En Colombie, la contestation sociale entre dans sa troisième semaine
La France n’est pas la seule à vivre à l’heure de la grève et des manifestations. Plusieurs pays d’Amérique Latine sont en pleine crise sociale, notamment la Colombie.
La Colombie vient de vivre sa troisième journée de grève générale en 14 jours et le conflit entre donc dans sa troisième semaine. On avait d’ailleurs évoqué ici-même le début de la contestation, le 20 novembre. C’est une mobilisation sans précédent depuis un demi-siècle dans ce pays de 50 millions d’habitants situé au nord du continent sud-américain. Il faut comprendre qu’en Colombie, la contestation sociale a longtemps été perçue comme peu légitime, voire inenvisageable en raison du conflit armé avec la guérilla des FARC.
Toutes les grandes villes du pays sont touchées par la grogne : Bogota la capitale, Medellin, Cali, Baranquilla. Les cortèges y défilent pacifiquement au son des concerts des casseroles. Même si cette fois-ci les manifestations ont été moins massives qu’il y a dix jours, il n’en demeure pas moins que le gouvernement d’Ivan Duque est sous pression. Et les milieux économiques commencent à s’inquiéter. La facture du conflit approche déjà les 250 millions d’euros.

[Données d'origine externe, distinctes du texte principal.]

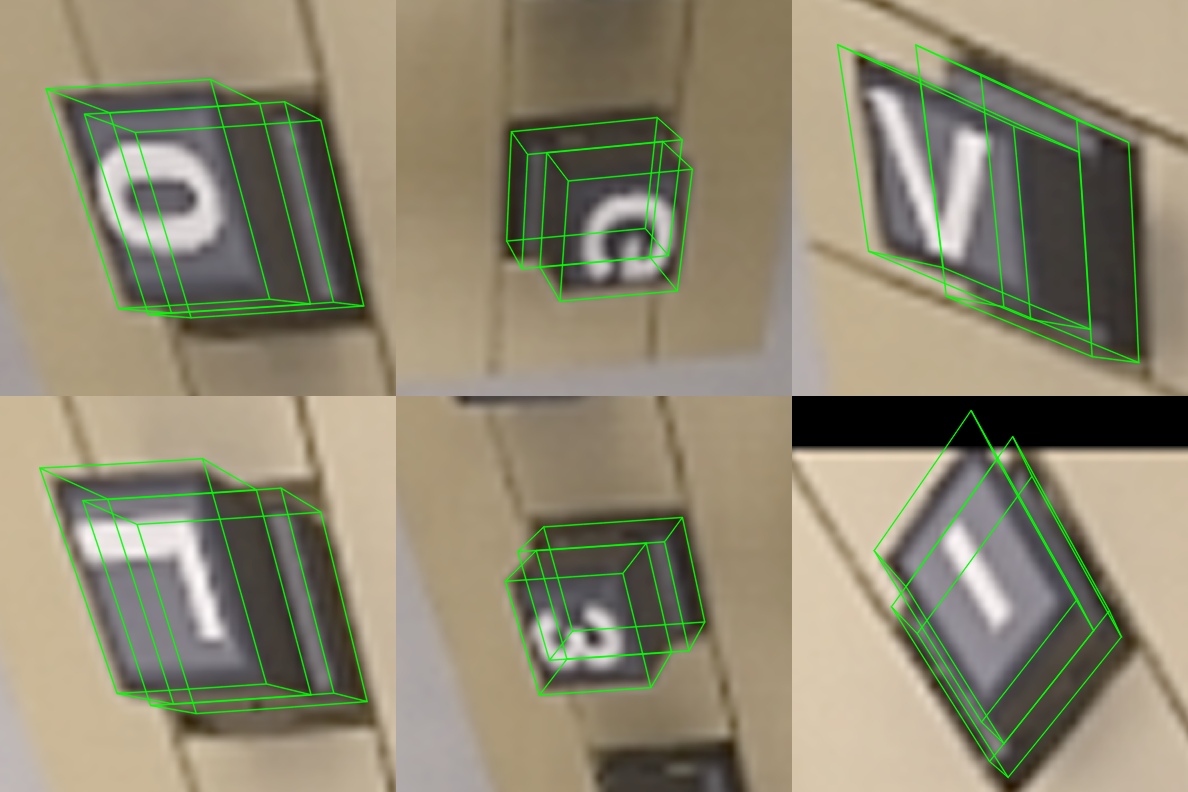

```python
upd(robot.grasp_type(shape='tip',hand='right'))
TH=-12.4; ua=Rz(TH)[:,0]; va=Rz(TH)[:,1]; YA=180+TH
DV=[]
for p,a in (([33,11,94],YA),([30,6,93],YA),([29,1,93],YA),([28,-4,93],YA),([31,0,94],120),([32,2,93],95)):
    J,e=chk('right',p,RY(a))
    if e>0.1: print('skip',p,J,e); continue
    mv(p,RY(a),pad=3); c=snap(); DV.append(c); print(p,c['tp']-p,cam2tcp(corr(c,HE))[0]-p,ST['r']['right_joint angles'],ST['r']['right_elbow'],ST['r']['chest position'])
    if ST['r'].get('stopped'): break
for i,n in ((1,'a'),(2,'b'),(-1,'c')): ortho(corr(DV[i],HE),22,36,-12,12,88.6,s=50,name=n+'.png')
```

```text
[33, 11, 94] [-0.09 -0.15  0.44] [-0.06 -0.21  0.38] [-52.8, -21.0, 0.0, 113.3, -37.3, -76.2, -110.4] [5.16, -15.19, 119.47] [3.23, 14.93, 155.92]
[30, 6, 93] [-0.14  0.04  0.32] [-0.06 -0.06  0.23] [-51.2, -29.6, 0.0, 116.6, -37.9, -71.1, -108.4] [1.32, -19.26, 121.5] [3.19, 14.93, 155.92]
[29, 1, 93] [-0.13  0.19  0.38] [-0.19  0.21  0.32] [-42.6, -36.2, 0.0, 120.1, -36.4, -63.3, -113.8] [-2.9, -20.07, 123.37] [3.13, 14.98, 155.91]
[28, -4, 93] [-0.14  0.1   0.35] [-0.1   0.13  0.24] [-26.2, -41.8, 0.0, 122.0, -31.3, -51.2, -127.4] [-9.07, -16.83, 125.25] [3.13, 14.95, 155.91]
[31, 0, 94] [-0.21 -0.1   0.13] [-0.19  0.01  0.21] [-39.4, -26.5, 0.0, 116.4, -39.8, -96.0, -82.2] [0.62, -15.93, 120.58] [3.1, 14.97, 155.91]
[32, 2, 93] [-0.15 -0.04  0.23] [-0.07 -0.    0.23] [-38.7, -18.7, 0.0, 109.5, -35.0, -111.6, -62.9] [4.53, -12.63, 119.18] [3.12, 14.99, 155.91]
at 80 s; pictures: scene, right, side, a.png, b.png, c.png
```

La réforme des retraites dans le viseur
Il y a deux axes majeurs dans la contestation. Le premier est vraiment de nature économique et fait écho à certaines revendications que l’on entend ici aussi en France. Les manifestants dénoncent d'abord les projets de réforme des retraites, qui prévoient le recul de l’âge du départ, et une substitution des fonds privés aux pensions publiques ; ils dénoncent aussi l’assouplissement du marché du travail, la réfome fiscale, et le manque d’investissement dans la santé et plus encore l’éducation. Les étudiants sont très nombreux dans les cortèges. Bref, c’est toute la politique libérale du gouvernement de droite d’Ivan Duque qui est montrée du doigt. Les inégalités sont très fortes en Colombie, avec un quart de la population en état de pauvreté.
Le "martyr" Dilan Cruz
Le deuxième axe de la contestation concerne la dérive sécuritaire. Les organisations indigènes dénoncent les violences dont leurs militants sont victimes. Et tous les manifestants réclament également le respect de l’accord de paix avec les FARC et le démantèlement de l’Esmad, un escadron mobile qu’on pourrait comparer aux CRS. Il faut dire que pendant l’une des manifestations précédentes, le 25 novembre, un jeune de 18 ans, Dilan Cruz, a été tué par des billes de plomb tirées par un agent de cet escadron. Cruz est devenu le martyr, le symbole de la contestation.
Un "dialogue de sourds"
Le président Duque ne veut rien céder, d’autant qu’il est aiguillonné par une aile de droite radicale. Mais des négociations avec les syndicats ont quand même été engagées avant-hier, trois heures de discussions sans succès. Un "dialogue de sourds" selon la presse colombienne. Elles doivent reprendre ce soir. Hasard du calendrier, se déroule également aujourd’hui la négociation annuelle sur le salaire minimum. De son issue peut dépendre la suite du mouvement.
Enfin dans le même temps, le président colombien a initié ce qu’il appelle "une grande conversation nationale" avec des représentants de la société civile. Là aussi, ça rappelle quelque chose sur ce qui s’est passé en France dans la foulée du mouvement des "gilets jaunes".